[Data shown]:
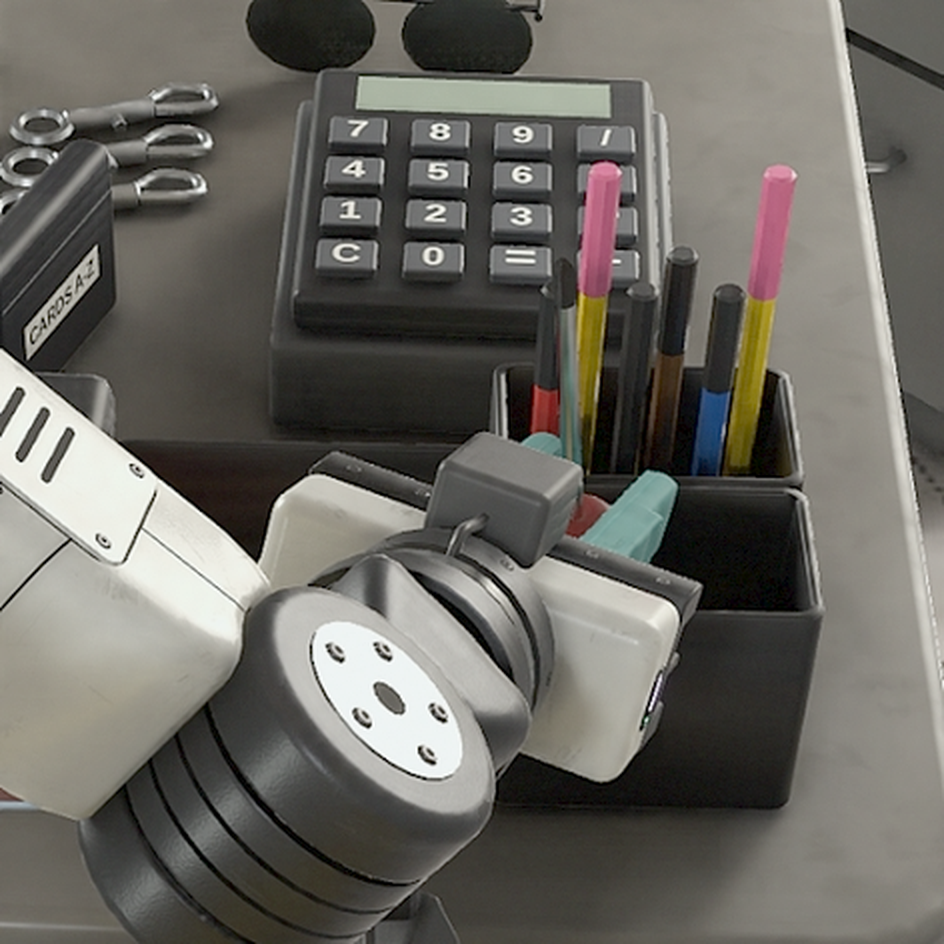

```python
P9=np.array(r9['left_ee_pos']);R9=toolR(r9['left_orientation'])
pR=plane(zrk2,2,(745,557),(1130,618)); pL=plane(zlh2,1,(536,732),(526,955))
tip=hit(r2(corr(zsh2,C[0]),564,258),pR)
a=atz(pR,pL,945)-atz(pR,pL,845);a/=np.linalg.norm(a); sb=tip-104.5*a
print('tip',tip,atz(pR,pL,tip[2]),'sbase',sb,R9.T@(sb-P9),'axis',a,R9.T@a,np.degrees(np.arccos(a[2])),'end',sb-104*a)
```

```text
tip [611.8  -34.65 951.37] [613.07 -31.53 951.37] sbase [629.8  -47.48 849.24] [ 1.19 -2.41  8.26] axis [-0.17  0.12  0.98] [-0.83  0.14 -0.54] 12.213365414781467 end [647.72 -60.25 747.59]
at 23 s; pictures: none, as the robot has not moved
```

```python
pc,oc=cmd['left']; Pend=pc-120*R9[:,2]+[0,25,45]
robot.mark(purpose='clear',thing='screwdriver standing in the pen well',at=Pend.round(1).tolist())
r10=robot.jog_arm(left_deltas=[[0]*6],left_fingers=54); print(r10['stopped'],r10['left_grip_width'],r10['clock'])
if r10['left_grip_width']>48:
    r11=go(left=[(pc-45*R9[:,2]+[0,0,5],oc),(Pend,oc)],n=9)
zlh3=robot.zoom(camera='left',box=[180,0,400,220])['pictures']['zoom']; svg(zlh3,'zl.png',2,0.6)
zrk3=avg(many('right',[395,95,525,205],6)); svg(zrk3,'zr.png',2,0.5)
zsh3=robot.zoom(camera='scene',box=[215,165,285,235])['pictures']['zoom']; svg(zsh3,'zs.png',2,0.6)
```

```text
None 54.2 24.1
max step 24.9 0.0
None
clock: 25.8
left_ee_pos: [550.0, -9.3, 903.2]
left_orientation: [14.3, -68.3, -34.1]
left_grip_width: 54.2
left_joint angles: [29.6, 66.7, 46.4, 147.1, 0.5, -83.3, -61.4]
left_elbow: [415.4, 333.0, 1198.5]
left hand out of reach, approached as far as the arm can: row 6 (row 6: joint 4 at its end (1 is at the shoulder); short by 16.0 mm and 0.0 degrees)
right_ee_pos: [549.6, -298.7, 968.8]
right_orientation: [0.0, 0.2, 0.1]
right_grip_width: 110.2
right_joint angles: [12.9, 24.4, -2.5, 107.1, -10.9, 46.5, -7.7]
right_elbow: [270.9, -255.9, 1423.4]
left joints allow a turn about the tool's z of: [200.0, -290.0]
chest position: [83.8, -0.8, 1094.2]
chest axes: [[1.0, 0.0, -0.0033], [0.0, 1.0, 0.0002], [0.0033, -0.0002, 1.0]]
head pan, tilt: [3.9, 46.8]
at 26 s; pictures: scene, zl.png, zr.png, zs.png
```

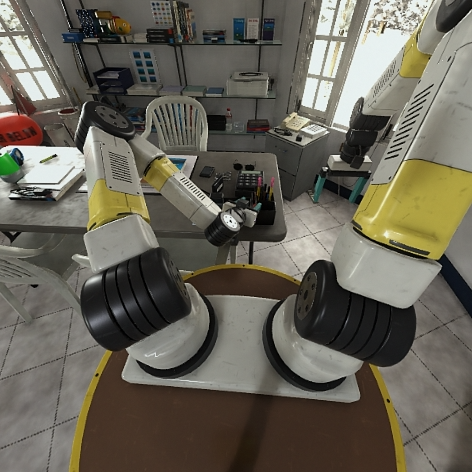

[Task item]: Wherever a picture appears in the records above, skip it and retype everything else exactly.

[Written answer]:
```python
P9=np.array(r9['left_ee_pos']);R9=toolR(r9['left_orientation'])
pR=plane(zrk2,2,(745,557),(1130,618)); pL=plane(zlh2,1,(536,732),(526,955))
tip=hit(r2(corr(zsh2,C[0]),564,258),pR)
a=atz(pR,pL,945)-atz(pR,pL,845);a/=np.linalg.norm(a); sb=tip-104.5*a
print('tip',tip,atz(pR,pL,tip[2]),'sbase',sb,R9.T@(sb-P9),'axis',a,R9.T@a,np.degrees(np.arccos(a[2])),'end',sb-104*a)
```

```text
tip [611.8  -34.65 951.37] [613.07 -31.53 951.37] sbase [629.8  -47.48 849.24] [ 1.19 -2.41  8.26] axis [-0.17  0.12  0.98] [-0.83  0.14 -0.54] 12.213365414781467 end [647.72 -60.25 747.59]
at 23 s; pictures: none, as the robot has not moved
```

```python
pc,oc=cmd['left']; Pend=pc-120*R9[:,2]+[0,25,45]
robot.mark(purpose='clear',thing='screwdriver standing in the pen well',at=Pend.round(1).tolist())
r10=robot.jog_arm(left_deltas=[[0]*6],left_fingers=54); print(r10['stopped'],r10['left_grip_width'],r10['clock'])
if r10['left_grip_width']>48:
    r11=go(left=[(pc-45*R9[:,2]+[0,0,5],oc),(Pend,oc)],n=9)
zlh3=robot.zoom(camera='left',box=[180,0,400,220])['pictures']['zoom']; svg(zlh3,'zl.png',2,0.6)
zrk3=avg(many('right',[395,95,525,205],6)); svg(zrk3,'zr.png',2,0.5)
zsh3=robot.zoom(camera='scene',box=[215,165,285,235])['pictures']['zoom']; svg(zsh3,'zs.png',2,0.6)
```

```text
None 54.2 24.1
max step 24.9 0.0
None
clock: 25.8
left_ee_pos: [550.0, -9.3, 903.2]
left_orientation: [14.3, -68.3, -34.1]
left_grip_width: 54.2
left_joint angles: [29.6, 66.7, 46.4, 147.1, 0.5, -83.3, -61.4]
left_elbow: [415.4, 333.0, 1198.5]
left hand out of reach, approached as far as the arm can: row 6 (row 6: joint 4 at its end (1 is at the shoulder); short by 16.0 mm and 0.0 degrees)
right_ee_pos: [549.6, -298.7, 968.8]
right_orientation: [0.0, 0.2, 0.1]
right_grip_width: 110.2
right_joint angles: [12.9, 24.4, -2.5, 107.1, -10.9, 46.5, -7.7]
right_elbow: [270.9, -255.9, 1423.4]
left joints allow a turn about the tool's z of: [200.0, -290.0]
chest position: [83.8, -0.8, 1094.2]
chest axes: [[1.0, 0.0, -0.0033], [0.0, 1.0, 0.0002], [0.0033, -0.0002, 1.0]]
head pan, tilt: [3.9, 46.8]
at 26 s; pictures: scene, zl.png, zr.png, zs.png
```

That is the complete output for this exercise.